By the time we had reentered the Syrian border and were headed back to the cab ready to take us into Kameshli, I had resigned myself to the fact that we were refugees. I read about refugees on the Internet daily… in the newspapers… hear about them on TV. I hear about the estimated 1.5 million plus Iraqi refugees in Syria and shake my head, never really considering myself or my family as one of them. After all, refugees are people who sleep in tents and have no potable water or plumbing, right? Refugees carry their belongings in bags instead of suitcases and they don’t have cell phones or Internet access, right? Grasping my passport in my hand like my life depended on it, with two extra months in Syria stamped inside, it hit me how wrong I was. We were all refugees. I was suddenly a number.
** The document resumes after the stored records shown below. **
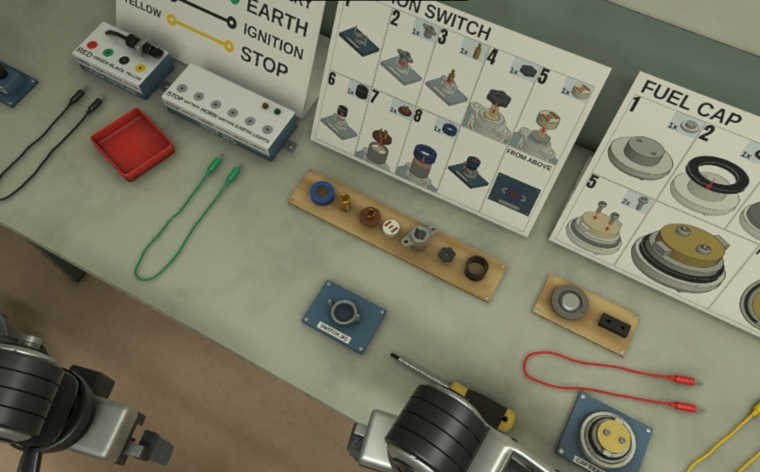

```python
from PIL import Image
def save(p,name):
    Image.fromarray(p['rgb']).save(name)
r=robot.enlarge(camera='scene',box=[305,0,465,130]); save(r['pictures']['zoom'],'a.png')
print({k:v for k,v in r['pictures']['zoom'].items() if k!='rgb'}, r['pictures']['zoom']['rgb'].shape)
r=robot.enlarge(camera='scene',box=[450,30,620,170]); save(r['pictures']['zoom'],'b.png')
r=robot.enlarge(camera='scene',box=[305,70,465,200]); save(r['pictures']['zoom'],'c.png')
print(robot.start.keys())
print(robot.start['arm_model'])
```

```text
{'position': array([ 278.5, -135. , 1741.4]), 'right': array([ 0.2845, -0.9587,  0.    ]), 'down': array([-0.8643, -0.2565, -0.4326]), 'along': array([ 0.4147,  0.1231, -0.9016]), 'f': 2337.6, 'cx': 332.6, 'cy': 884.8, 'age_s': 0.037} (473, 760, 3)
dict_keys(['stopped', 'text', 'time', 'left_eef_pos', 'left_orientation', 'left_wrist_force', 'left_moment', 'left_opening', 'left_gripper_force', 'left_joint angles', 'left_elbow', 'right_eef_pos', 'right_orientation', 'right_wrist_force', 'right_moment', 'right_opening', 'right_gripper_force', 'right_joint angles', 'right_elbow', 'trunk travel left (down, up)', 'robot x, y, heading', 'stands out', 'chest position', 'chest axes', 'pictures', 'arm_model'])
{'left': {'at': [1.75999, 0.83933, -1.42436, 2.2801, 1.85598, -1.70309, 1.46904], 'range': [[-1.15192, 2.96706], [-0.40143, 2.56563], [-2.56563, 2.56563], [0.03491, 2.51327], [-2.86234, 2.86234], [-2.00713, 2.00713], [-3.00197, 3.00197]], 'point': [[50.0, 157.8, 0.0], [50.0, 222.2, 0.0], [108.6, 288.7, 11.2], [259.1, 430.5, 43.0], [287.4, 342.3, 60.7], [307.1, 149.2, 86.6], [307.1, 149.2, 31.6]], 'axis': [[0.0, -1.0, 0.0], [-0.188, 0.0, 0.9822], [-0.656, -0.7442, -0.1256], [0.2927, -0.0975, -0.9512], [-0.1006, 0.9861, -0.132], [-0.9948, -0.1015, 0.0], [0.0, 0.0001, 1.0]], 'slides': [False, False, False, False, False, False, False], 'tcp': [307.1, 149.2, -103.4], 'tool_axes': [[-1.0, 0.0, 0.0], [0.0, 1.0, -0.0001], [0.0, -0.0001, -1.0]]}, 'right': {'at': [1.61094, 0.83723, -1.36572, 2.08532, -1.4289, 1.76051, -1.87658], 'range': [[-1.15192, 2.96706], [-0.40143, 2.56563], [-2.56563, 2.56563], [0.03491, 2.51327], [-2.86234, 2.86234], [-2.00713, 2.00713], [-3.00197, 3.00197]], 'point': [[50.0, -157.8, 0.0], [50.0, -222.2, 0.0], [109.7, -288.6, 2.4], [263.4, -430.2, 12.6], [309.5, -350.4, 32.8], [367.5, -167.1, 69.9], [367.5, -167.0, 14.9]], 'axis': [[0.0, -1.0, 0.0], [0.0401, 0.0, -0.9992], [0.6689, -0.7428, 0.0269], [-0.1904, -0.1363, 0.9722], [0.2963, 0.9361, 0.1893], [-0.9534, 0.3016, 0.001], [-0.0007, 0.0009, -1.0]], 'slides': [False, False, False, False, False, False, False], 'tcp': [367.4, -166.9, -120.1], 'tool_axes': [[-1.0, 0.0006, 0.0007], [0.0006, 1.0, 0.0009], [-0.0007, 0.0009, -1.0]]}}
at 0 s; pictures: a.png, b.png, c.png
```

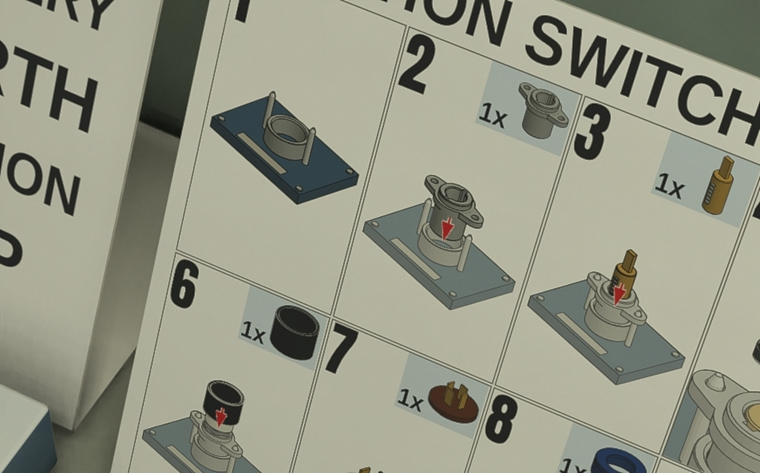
No matter how wealthy or educated or comfortable, a refugee is a refugee. A refugee is someone who isn’t really welcome in any country- including their own... especially their own.
We live in an apartment building where two other Iraqis are renting. The people in the floor above us are a Christian family from northern Iraq who got chased out of their village by Peshmerga and the family on our floor is a Kurdish family who lost their home in Baghdad to militias and were waiting for immigration to Sweden or Switzerland or some such European refugee haven.
The first evening we arrived, exhausted, dragging suitcases behind us, morale a little bit bruised, the Kurdish family sent over their representative – a 9 year old boy missing two front teeth, holding a lopsided cake, "We’re Abu Mohammed’s house- across from you- mama says if you need anything, just ask- this is our number. Abu Dalia’s family live upstairs, this is their number. We’re all Iraqi too... Welcome to the building."
I cried that night because for the first time in a long time, so far away from home, I felt the unity that had been stolen from us in 2003.